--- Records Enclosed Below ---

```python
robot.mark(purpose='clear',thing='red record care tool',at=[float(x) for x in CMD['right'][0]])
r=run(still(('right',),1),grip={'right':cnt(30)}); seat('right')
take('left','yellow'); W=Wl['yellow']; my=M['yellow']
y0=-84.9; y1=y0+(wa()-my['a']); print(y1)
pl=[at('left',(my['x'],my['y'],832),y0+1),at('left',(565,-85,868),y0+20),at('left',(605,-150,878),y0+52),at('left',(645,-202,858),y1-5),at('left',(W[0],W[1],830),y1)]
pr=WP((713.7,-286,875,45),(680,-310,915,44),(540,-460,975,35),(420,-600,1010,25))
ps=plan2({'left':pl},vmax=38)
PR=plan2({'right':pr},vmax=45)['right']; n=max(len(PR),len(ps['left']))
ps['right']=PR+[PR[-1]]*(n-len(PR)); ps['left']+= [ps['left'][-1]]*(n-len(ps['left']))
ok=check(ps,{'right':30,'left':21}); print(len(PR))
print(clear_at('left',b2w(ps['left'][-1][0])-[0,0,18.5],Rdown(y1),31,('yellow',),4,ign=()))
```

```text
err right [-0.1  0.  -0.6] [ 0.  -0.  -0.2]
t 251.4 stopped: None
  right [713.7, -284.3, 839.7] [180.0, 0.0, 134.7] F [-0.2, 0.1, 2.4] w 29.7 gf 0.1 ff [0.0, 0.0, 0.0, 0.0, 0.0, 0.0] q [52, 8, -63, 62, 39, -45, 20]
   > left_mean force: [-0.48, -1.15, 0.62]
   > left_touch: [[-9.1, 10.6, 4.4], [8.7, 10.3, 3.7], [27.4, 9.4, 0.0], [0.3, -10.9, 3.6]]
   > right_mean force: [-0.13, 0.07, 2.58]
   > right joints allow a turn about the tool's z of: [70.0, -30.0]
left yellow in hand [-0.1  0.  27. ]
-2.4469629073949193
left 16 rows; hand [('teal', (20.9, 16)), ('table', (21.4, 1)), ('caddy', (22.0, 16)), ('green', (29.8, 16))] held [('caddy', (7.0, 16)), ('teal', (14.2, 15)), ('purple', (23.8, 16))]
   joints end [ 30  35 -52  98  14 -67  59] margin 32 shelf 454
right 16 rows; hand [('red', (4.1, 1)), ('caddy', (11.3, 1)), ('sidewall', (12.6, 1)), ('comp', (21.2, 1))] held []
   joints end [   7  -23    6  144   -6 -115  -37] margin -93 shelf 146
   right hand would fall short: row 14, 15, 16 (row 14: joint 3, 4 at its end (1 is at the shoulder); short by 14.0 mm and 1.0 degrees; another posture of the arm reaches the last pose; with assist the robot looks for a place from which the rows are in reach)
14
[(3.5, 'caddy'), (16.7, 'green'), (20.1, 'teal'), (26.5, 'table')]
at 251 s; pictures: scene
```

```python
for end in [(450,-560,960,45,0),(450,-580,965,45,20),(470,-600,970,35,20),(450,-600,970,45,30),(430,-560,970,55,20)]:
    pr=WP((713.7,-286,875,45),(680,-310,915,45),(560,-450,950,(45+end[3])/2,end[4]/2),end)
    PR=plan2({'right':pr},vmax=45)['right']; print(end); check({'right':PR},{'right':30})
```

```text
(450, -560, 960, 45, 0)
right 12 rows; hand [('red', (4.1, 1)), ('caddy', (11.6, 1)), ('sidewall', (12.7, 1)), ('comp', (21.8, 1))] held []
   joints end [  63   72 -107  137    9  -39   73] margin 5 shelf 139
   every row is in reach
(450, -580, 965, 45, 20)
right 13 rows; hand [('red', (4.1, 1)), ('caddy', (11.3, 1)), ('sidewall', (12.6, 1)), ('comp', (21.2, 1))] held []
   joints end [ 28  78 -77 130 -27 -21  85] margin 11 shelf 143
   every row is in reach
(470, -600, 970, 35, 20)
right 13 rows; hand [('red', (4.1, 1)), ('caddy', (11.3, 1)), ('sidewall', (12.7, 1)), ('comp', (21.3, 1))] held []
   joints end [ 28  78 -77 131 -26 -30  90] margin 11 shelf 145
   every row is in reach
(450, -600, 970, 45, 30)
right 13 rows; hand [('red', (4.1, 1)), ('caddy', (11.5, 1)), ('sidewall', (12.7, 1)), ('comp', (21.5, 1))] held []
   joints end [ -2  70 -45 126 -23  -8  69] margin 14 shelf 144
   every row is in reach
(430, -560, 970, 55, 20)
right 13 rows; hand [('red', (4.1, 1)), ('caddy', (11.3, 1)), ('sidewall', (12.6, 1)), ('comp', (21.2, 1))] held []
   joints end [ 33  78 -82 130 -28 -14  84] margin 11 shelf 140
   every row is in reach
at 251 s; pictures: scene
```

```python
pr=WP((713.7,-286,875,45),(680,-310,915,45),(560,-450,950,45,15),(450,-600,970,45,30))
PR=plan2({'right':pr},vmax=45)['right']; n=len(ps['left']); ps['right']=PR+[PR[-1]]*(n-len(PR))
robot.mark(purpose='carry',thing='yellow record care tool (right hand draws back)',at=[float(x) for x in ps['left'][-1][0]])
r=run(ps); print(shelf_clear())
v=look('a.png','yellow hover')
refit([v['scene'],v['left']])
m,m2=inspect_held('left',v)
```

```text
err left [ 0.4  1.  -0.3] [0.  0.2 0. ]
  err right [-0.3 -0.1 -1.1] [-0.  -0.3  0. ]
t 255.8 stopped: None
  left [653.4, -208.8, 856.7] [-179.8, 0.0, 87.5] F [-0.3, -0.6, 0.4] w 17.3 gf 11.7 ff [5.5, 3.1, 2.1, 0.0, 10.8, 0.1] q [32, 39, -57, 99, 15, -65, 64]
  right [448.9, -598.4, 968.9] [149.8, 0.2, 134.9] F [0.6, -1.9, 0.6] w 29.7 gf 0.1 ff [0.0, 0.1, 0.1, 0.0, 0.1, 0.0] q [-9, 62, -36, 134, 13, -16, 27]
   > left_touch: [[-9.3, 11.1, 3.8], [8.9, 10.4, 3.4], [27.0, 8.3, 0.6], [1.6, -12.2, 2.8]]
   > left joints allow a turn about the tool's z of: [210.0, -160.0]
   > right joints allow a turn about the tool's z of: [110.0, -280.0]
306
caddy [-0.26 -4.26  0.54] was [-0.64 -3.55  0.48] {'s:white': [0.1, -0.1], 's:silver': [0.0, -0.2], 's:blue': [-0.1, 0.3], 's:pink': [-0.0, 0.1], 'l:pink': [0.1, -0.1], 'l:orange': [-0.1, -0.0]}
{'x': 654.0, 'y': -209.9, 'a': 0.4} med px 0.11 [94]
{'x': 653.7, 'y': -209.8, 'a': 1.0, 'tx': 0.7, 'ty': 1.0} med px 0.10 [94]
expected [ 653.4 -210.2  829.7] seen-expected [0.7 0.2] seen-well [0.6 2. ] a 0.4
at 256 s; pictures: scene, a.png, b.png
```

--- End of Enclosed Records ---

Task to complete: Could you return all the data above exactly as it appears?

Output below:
```python
robot.mark(purpose='clear',thing='red record care tool',at=[float(x) for x in CMD['right'][0]])
r=run(still(('right',),1),grip={'right':cnt(30)}); seat('right')
take('left','yellow'); W=Wl['yellow']; my=M['yellow']
y0=-84.9; y1=y0+(wa()-my['a']); print(y1)
pl=[at('left',(my['x'],my['y'],832),y0+1),at('left',(565,-85,868),y0+20),at('left',(605,-150,878),y0+52),at('left',(645,-202,858),y1-5),at('left',(W[0],W[1],830),y1)]
pr=WP((713.7,-286,875,45),(680,-310,915,44),(540,-460,975,35),(420,-600,1010,25))
ps=plan2({'left':pl},vmax=38)
PR=plan2({'right':pr},vmax=45)['right']; n=max(len(PR),len(ps['left']))
ps['right']=PR+[PR[-1]]*(n-len(PR)); ps['left']+= [ps['left'][-1]]*(n-len(ps['left']))
ok=check(ps,{'right':30,'left':21}); print(len(PR))
print(clear_at('left',b2w(ps['left'][-1][0])-[0,0,18.5],Rdown(y1),31,('yellow',),4,ign=()))
```

```text
err right [-0.1  0.  -0.6] [ 0.  -0.  -0.2]
t 251.4 stopped: None
  right [713.7, -284.3, 839.7] [180.0, 0.0, 134.7] F [-0.2, 0.1, 2.4] w 29.7 gf 0.1 ff [0.0, 0.0, 0.0, 0.0, 0.0, 0.0] q [52, 8, -63, 62, 39, -45, 20]
   > left_mean force: [-0.48, -1.15, 0.62]
   > left_touch: [[-9.1, 10.6, 4.4], [8.7, 10.3, 3.7], [27.4, 9.4, 0.0], [0.3, -10.9, 3.6]]
   > right_mean force: [-0.13, 0.07, 2.58]
   > right joints allow a turn about the tool's z of: [70.0, -30.0]
left yellow in hand [-0.1  0.  27. ]
-2.4469629073949193
left 16 rows; hand [('teal', (20.9, 16)), ('table', (21.4, 1)), ('caddy', (22.0, 16)), ('green', (29.8, 16))] held [('caddy', (7.0, 16)), ('teal', (14.2, 15)), ('purple', (23.8, 16))]
   joints end [ 30  35 -52  98  14 -67  59] margin 32 shelf 454
right 16 rows; hand [('red', (4.1, 1)), ('caddy', (11.3, 1)), ('sidewall', (12.6, 1)), ('comp', (21.2, 1))] held []
   joints end [   7  -23    6  144   -6 -115  -37] margin -93 shelf 146
   right hand would fall short: row 14, 15, 16 (row 14: joint 3, 4 at its end (1 is at the shoulder); short by 14.0 mm and 1.0 degrees; another posture of the arm reaches the last pose; with assist the robot looks for a place from which the rows are in reach)
14
[(3.5, 'caddy'), (16.7, 'green'), (20.1, 'teal'), (26.5, 'table')]
at 251 s; pictures: scene
```

```python
for end in [(450,-560,960,45,0),(450,-580,965,45,20),(470,-600,970,35,20),(450,-600,970,45,30),(430,-560,970,55,20)]:
    pr=WP((713.7,-286,875,45),(680,-310,915,45),(560,-450,950,(45+end[3])/2,end[4]/2),end)
    PR=plan2({'right':pr},vmax=45)['right']; print(end); check({'right':PR},{'right':30})
```

```text
(450, -560, 960, 45, 0)
right 12 rows; hand [('red', (4.1, 1)), ('caddy', (11.6, 1)), ('sidewall', (12.7, 1)), ('comp', (21.8, 1))] held []
   joints end [  63   72 -107  137    9  -39   73] margin 5 shelf 139
   every row is in reach
(450, -580, 965, 45, 20)
right 13 rows; hand [('red', (4.1, 1)), ('caddy', (11.3, 1)), ('sidewall', (12.6, 1)), ('comp', (21.2, 1))] held []
   joints end [ 28  78 -77 130 -27 -21  85] margin 11 shelf 143
   every row is in reach
(470, -600, 970, 35, 20)
right 13 rows; hand [('red', (4.1, 1)), ('caddy', (11.3, 1)), ('sidewall', (12.7, 1)), ('comp', (21.3, 1))] held []
   joints end [ 28  78 -77 131 -26 -30  90] margin 11 shelf 145
   every row is in reach
(450, -600, 970, 45, 30)
right 13 rows; hand [('red', (4.1, 1)), ('caddy', (11.5, 1)), ('sidewall', (12.7, 1)), ('comp', (21.5, 1))] held []
   joints end [ -2  70 -45 126 -23  -8  69] margin 14 shelf 144
   every row is in reach
(430, -560, 970, 55, 20)
right 13 rows; hand [('red', (4.1, 1)), ('caddy', (11.3, 1)), ('sidewall', (12.6, 1)), ('comp', (21.2, 1))] held []
   joints end [ 33  78 -82 130 -28 -14  84] margin 11 shelf 140
   every row is in reach
at 251 s; pictures: scene
```

```python
pr=WP((713.7,-286,875,45),(680,-310,915,45),(560,-450,950,45,15),(450,-600,970,45,30))
PR=plan2({'right':pr},vmax=45)['right']; n=len(ps['left']); ps['right']=PR+[PR[-1]]*(n-len(PR))
robot.mark(purpose='carry',thing='yellow record care tool (right hand draws back)',at=[float(x) for x in ps['left'][-1][0]])
r=run(ps); print(shelf_clear())
v=look('a.png','yellow hover')
refit([v['scene'],v['left']])
m,m2=inspect_held('left',v)
```

```text
err left [ 0.4  1.  -0.3] [0.  0.2 0. ]
  err right [-0.3 -0.1 -1.1] [-0.  -0.3  0. ]
t 255.8 stopped: None
  left [653.4, -208.8, 856.7] [-179.8, 0.0, 87.5] F [-0.3, -0.6, 0.4] w 17.3 gf 11.7 ff [5.5, 3.1, 2.1, 0.0, 10.8, 0.1] q [32, 39, -57, 99, 15, -65, 64]
  right [448.9, -598.4, 968.9] [149.8, 0.2, 134.9] F [0.6, -1.9, 0.6] w 29.7 gf 0.1 ff [0.0, 0.1, 0.1, 0.0, 0.1, 0.0] q [-9, 62, -36, 134, 13, -16, 27]
   > left_touch: [[-9.3, 11.1, 3.8], [8.9, 10.4, 3.4], [27.0, 8.3, 0.6], [1.6, -12.2, 2.8]]
   > left joints allow a turn about the tool's z of: [210.0, -160.0]
   > right joints allow a turn about the tool's z of: [110.0, -280.0]
306
caddy [-0.26 -4.26  0.54] was [-0.64 -3.55  0.48] {'s:white': [0.1, -0.1], 's:silver': [0.0, -0.2], 's:blue': [-0.1, 0.3], 's:pink': [-0.0, 0.1], 'l:pink': [0.1, -0.1], 'l:orange': [-0.1, -0.0]}
{'x': 654.0, 'y': -209.9, 'a': 0.4} med px 0.11 [94]
{'x': 653.7, 'y': -209.8, 'a': 1.0, 'tx': 0.7, 'ty': 1.0} med px 0.10 [94]
expected [ 653.4 -210.2  829.7] seen-expected [0.7 0.2] seen-well [0.6 2. ] a 0.4
at 256 s; pictures: scene, a.png, b.png
```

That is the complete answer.